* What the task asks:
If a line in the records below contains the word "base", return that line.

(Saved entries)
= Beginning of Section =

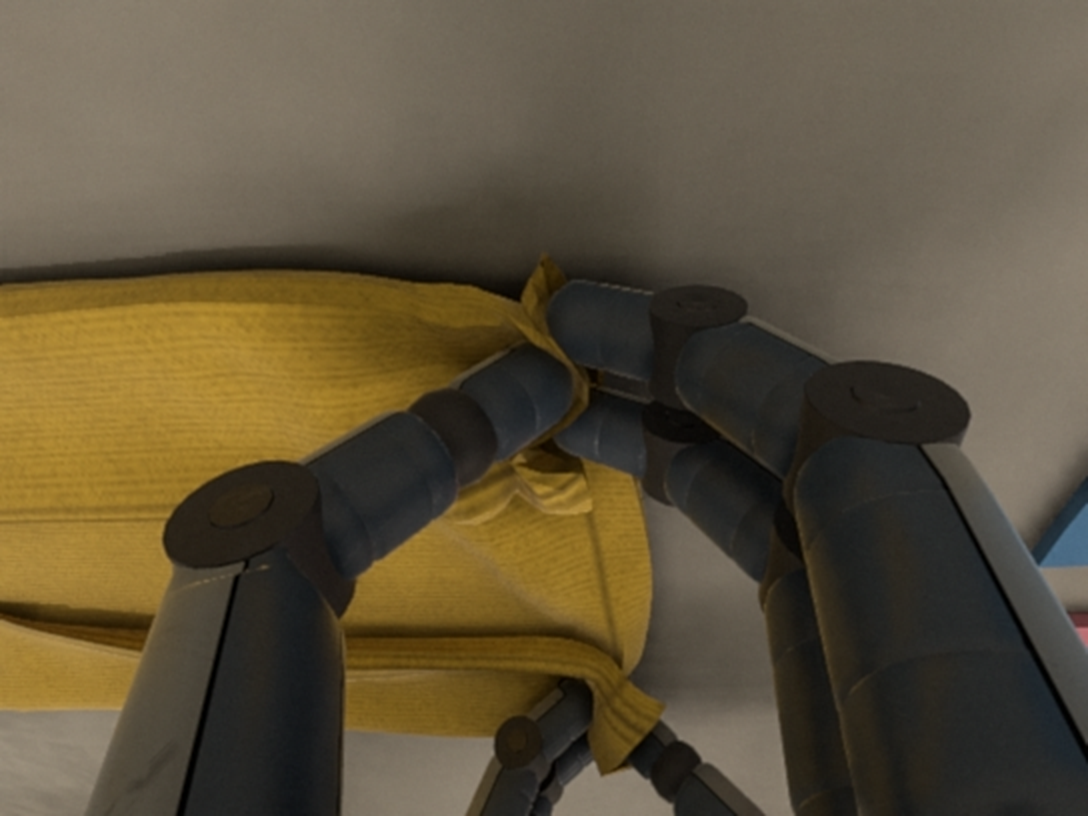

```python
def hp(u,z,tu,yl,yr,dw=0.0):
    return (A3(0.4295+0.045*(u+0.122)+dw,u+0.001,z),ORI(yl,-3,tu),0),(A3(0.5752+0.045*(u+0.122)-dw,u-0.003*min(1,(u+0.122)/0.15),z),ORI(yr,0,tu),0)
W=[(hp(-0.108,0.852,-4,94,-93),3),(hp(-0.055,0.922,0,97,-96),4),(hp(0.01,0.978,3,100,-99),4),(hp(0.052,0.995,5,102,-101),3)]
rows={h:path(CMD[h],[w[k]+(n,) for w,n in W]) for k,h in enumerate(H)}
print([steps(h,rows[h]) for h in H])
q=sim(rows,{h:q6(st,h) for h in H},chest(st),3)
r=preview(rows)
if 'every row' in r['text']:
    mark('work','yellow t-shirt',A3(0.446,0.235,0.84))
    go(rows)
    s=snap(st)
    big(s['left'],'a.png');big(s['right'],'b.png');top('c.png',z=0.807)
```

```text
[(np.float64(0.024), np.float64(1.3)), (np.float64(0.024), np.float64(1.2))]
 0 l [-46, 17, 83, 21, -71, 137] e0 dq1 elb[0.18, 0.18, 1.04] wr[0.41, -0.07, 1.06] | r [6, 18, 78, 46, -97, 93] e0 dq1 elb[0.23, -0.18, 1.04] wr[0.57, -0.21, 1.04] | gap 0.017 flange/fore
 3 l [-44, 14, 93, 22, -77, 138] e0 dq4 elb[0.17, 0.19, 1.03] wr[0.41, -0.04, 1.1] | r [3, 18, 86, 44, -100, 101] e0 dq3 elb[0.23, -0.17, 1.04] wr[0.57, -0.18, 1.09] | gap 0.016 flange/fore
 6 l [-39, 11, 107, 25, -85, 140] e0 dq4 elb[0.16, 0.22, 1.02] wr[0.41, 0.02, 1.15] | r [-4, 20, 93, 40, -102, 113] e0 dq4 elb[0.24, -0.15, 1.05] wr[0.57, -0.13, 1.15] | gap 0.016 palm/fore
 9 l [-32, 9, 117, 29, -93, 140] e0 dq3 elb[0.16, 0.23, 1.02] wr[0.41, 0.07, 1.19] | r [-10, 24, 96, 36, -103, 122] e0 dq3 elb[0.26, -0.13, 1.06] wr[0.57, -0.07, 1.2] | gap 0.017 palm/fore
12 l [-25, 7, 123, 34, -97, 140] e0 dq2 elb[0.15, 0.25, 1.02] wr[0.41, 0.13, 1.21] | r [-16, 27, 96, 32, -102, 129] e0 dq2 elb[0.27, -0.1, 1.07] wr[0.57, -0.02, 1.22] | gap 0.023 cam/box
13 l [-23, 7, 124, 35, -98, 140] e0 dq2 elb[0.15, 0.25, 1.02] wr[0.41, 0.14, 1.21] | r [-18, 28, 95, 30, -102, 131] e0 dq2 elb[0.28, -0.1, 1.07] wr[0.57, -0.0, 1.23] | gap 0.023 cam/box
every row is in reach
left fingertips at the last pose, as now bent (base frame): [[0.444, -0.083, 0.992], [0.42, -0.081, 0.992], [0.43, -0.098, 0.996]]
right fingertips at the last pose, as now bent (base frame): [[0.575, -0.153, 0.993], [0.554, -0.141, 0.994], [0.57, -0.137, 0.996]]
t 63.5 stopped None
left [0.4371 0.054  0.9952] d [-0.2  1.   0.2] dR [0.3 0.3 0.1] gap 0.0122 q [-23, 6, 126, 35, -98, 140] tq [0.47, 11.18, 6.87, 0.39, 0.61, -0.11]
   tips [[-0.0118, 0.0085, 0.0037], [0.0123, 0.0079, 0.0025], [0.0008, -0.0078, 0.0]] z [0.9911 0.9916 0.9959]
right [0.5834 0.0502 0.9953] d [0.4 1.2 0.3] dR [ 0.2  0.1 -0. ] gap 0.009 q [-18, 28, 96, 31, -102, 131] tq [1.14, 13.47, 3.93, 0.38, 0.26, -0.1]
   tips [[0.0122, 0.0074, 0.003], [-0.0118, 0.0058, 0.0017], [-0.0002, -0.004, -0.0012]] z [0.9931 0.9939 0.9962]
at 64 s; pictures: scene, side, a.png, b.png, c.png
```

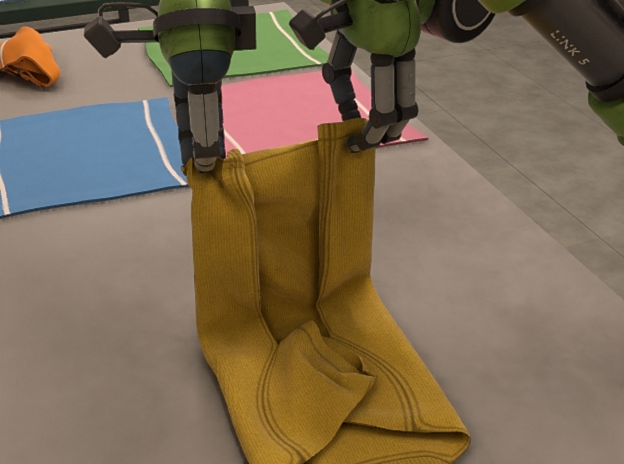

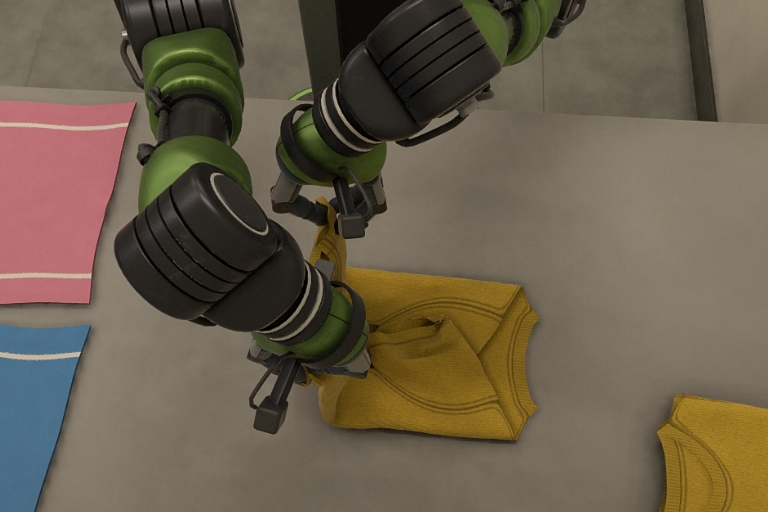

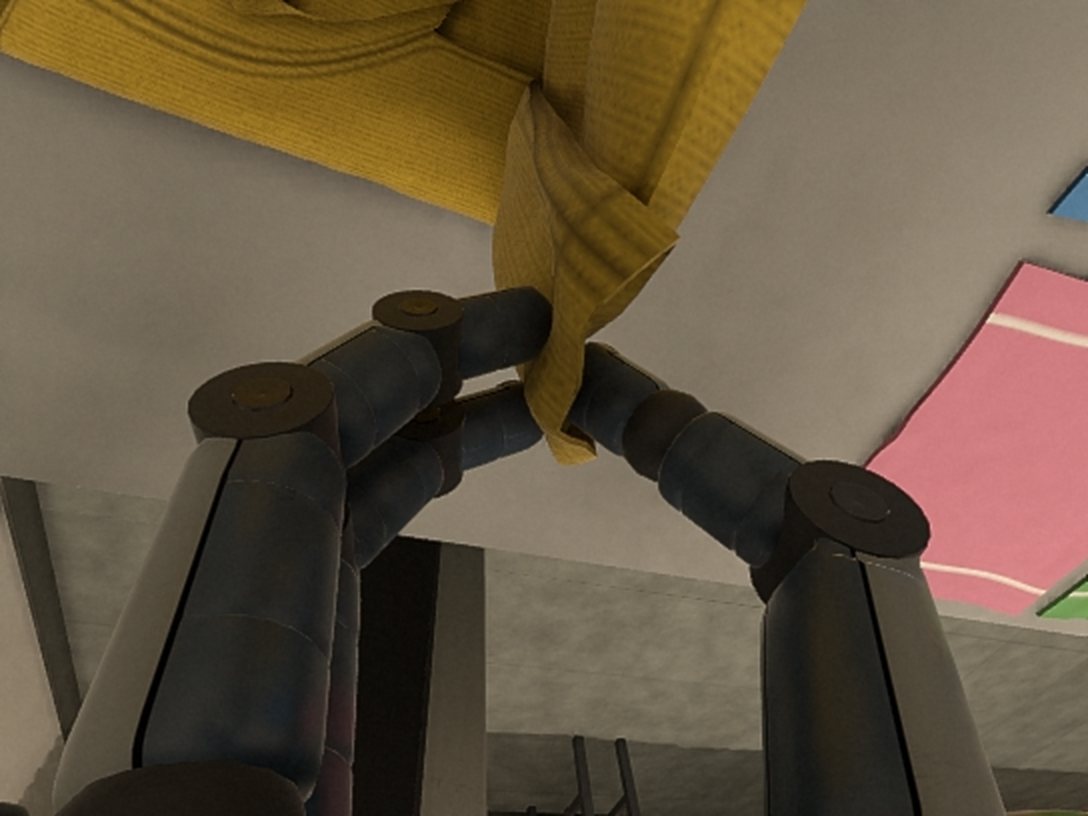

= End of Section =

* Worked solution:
left fingertips at the last pose, as now bent (base frame): [[0.444, -0.083, 0.992], [0.42, -0.081, 0.992], [0.43, -0.098, 0.996]]
right fingertips at the last pose, as now bent (base frame): [[0.575, -0.153, 0.993], [0.554, -0.141, 0.994], [0.57, -0.137, 0.996]]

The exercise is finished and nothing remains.